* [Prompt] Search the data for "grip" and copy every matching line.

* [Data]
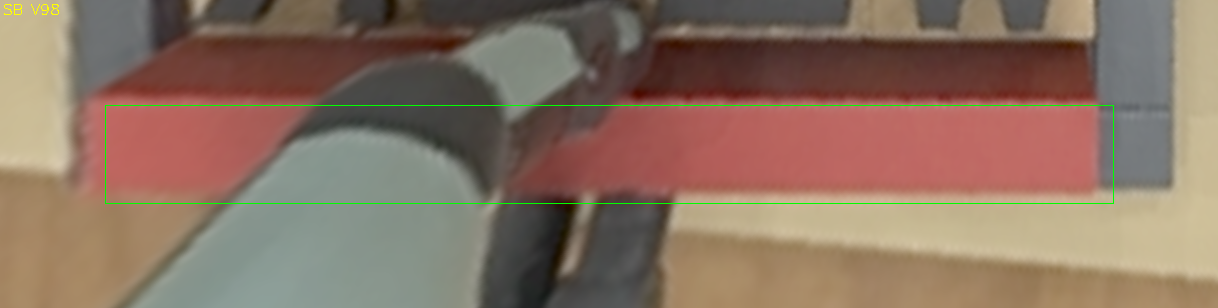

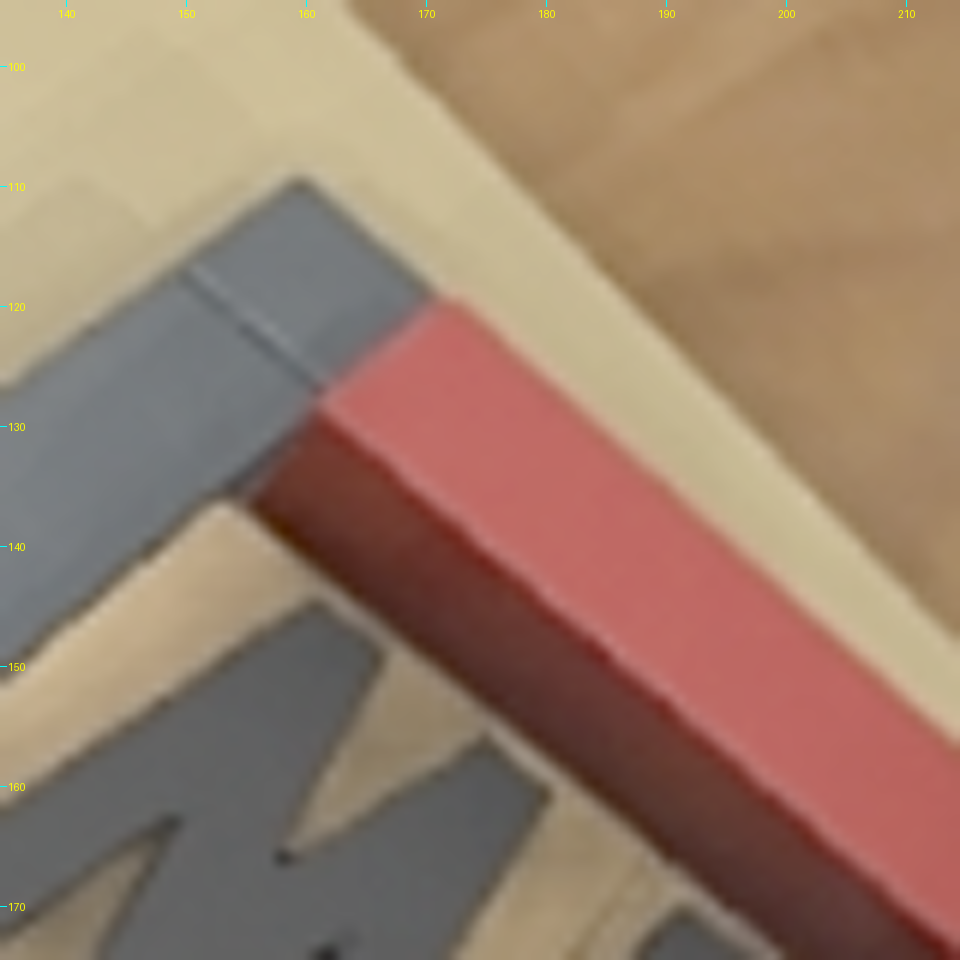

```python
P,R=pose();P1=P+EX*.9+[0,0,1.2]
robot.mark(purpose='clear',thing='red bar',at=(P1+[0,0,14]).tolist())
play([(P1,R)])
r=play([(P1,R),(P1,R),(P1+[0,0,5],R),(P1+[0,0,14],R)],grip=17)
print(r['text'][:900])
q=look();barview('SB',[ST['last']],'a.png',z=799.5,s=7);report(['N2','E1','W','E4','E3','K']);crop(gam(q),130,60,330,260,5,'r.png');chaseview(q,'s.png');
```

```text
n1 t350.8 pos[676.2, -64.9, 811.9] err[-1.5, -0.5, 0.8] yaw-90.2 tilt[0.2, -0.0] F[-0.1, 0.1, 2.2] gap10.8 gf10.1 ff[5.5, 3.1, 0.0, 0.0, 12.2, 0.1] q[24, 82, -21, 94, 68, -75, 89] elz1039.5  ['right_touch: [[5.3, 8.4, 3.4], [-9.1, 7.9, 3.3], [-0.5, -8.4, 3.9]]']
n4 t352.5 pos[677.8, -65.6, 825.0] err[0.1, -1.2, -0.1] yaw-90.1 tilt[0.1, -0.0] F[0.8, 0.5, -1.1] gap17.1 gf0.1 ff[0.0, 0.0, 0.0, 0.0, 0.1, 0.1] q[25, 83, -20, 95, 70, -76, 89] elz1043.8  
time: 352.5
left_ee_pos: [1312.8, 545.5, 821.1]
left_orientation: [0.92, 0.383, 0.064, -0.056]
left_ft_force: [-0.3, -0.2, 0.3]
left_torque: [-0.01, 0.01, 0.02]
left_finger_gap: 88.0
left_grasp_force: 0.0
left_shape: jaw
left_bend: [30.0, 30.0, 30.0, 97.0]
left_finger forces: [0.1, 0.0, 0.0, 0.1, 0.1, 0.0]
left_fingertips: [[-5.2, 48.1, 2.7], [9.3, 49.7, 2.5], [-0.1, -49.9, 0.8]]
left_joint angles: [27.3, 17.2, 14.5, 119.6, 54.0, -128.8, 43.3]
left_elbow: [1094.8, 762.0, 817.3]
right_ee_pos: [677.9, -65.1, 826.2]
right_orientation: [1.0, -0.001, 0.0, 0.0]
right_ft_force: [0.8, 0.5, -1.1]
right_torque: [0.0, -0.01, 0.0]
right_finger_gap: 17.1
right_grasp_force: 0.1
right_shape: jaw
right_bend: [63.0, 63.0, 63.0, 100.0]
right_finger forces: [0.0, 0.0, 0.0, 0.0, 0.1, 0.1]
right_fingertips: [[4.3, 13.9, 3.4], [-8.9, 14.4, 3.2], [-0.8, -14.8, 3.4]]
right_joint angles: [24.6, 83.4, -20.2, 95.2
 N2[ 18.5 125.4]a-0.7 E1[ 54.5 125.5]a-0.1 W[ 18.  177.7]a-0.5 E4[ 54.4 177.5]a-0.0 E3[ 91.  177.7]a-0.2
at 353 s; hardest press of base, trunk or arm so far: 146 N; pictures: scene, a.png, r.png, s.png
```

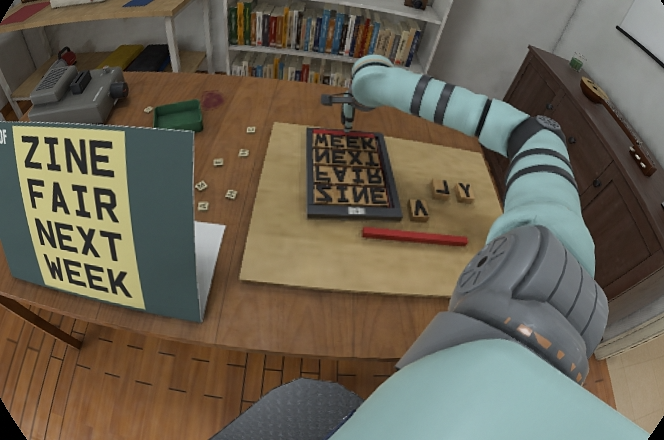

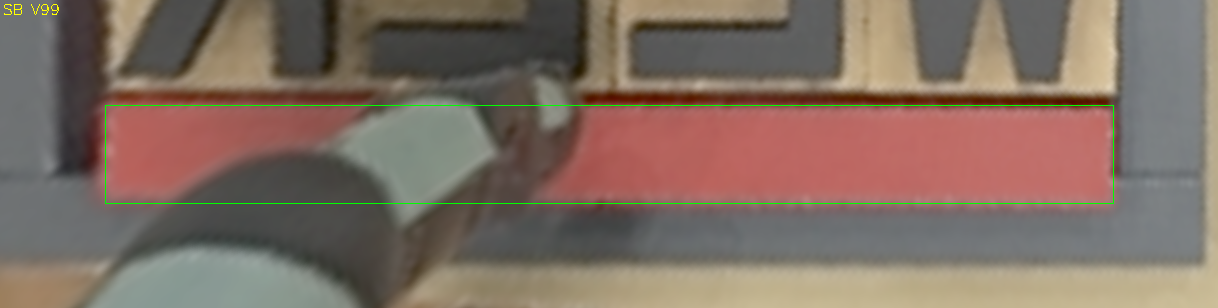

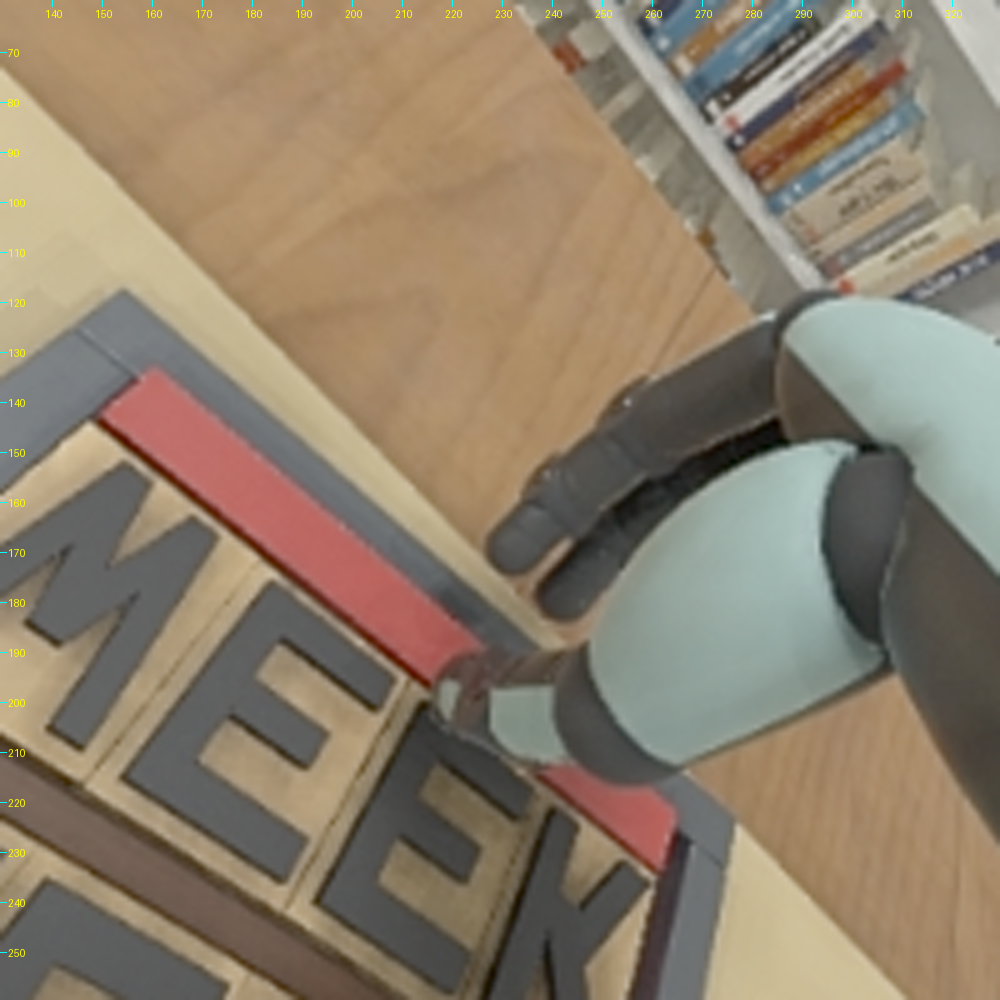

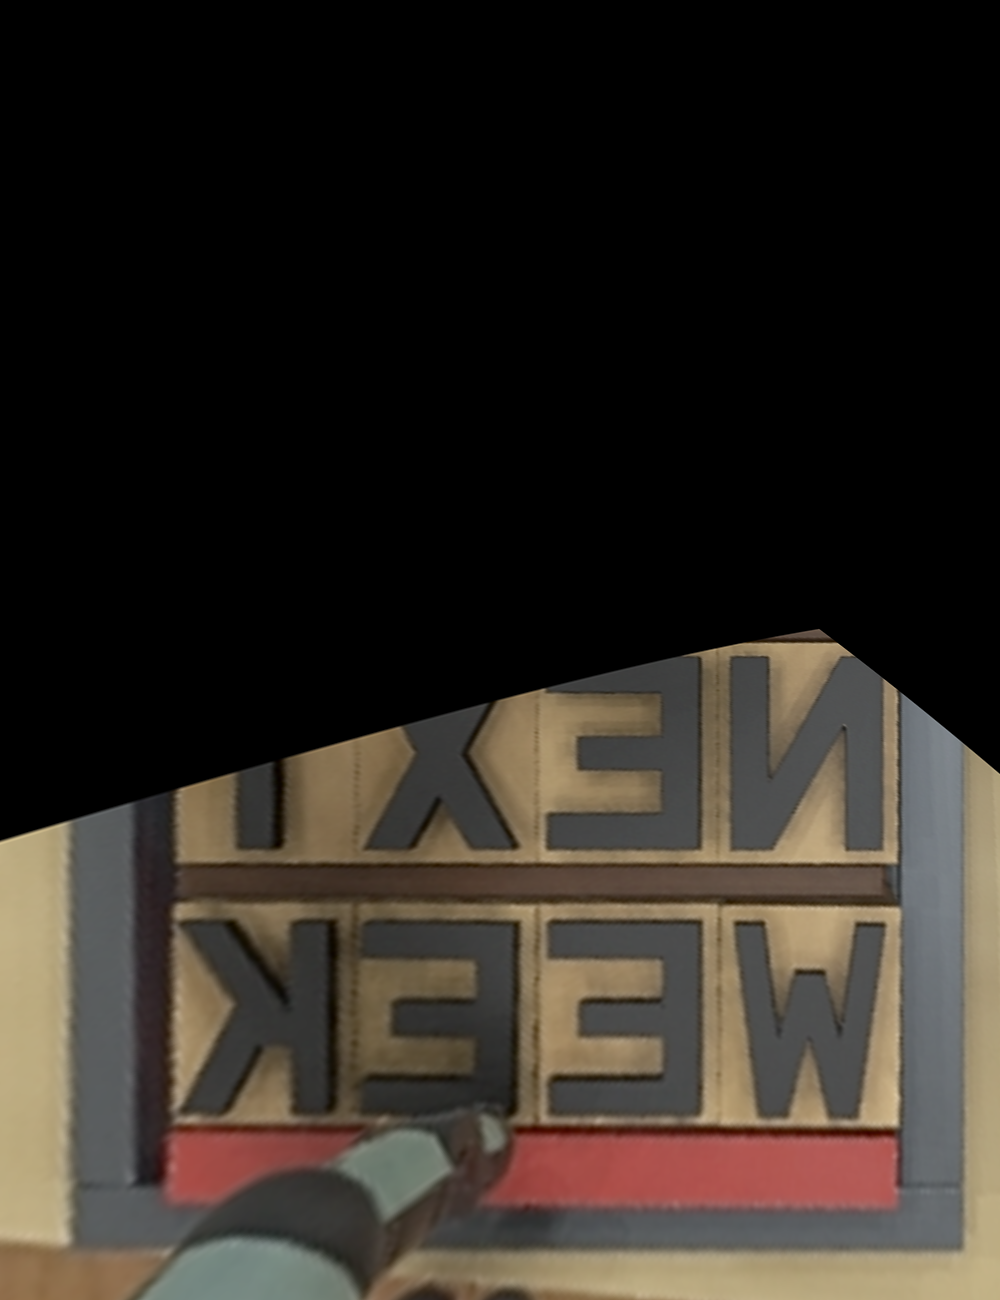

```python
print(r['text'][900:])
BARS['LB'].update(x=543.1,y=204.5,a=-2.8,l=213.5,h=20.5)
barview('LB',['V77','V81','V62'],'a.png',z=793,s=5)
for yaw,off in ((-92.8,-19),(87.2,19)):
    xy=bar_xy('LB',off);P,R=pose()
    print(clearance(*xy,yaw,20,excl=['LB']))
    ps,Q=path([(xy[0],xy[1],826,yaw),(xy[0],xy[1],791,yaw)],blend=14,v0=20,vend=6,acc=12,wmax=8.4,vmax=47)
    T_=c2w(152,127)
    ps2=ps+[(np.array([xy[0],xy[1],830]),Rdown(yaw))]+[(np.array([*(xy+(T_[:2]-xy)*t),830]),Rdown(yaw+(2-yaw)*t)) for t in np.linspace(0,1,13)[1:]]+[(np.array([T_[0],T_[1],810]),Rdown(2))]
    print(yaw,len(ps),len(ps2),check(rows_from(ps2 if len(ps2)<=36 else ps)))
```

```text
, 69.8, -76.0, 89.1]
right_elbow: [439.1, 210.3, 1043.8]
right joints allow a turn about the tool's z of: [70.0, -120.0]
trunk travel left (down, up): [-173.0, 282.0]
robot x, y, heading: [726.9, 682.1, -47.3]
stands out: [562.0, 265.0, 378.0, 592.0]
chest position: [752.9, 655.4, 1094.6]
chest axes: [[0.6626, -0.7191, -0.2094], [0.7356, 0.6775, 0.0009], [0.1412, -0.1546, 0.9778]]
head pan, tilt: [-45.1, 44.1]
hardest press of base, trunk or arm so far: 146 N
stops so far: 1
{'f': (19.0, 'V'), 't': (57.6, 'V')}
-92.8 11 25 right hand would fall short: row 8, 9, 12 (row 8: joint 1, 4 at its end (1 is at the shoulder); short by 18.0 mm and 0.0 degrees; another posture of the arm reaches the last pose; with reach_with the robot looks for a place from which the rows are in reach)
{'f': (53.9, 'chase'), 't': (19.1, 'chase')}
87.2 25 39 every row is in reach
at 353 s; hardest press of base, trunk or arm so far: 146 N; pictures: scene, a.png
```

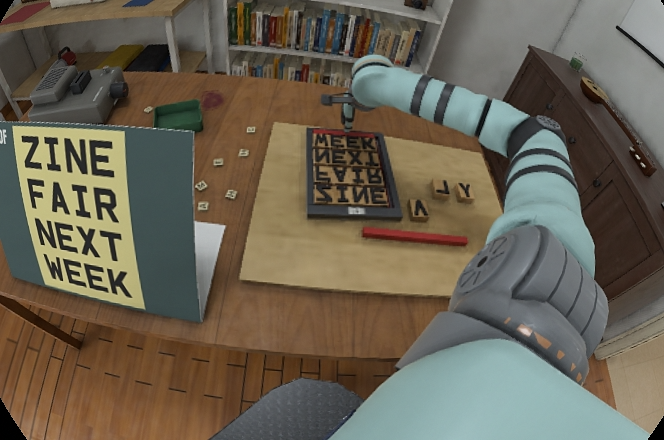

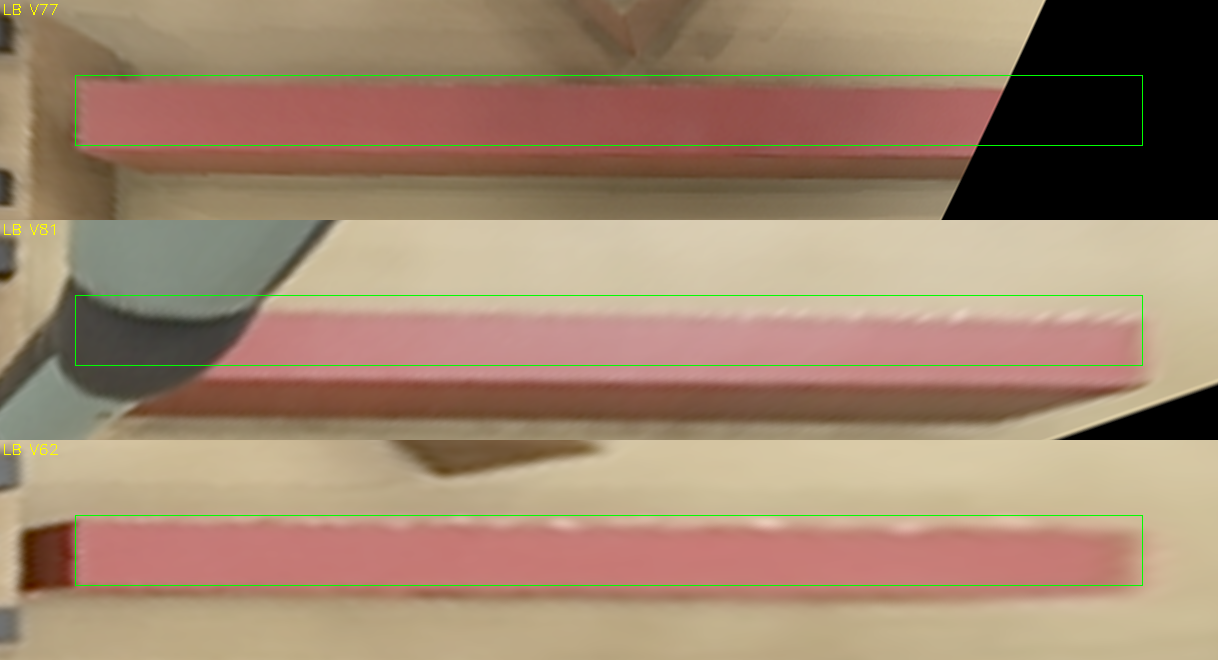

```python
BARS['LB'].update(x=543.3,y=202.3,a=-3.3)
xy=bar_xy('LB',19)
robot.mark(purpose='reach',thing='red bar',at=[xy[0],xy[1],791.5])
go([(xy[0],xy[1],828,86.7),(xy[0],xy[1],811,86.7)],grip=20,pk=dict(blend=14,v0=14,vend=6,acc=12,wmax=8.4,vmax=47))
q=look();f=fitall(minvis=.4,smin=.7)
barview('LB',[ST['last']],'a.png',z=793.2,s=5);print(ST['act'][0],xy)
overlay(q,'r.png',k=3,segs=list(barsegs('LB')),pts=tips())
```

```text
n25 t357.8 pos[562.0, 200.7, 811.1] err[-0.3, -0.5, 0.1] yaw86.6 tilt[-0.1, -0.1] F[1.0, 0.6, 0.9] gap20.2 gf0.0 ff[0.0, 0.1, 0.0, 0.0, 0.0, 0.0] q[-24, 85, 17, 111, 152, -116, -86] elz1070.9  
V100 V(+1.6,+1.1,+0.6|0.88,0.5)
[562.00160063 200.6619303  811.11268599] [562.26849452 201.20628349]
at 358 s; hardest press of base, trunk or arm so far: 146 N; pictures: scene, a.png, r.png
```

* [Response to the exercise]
r=play([(P1,R),(P1,R),(P1+[0,0,5],R),(P1+[0,0,14],R)],grip=17)
go([(xy[0],xy[1],828,86.7),(xy[0],xy[1],811,86.7)],grip=20,pk=dict(blend=14,v0=14,vend=6,acc=12,wmax=8.4,vmax=47))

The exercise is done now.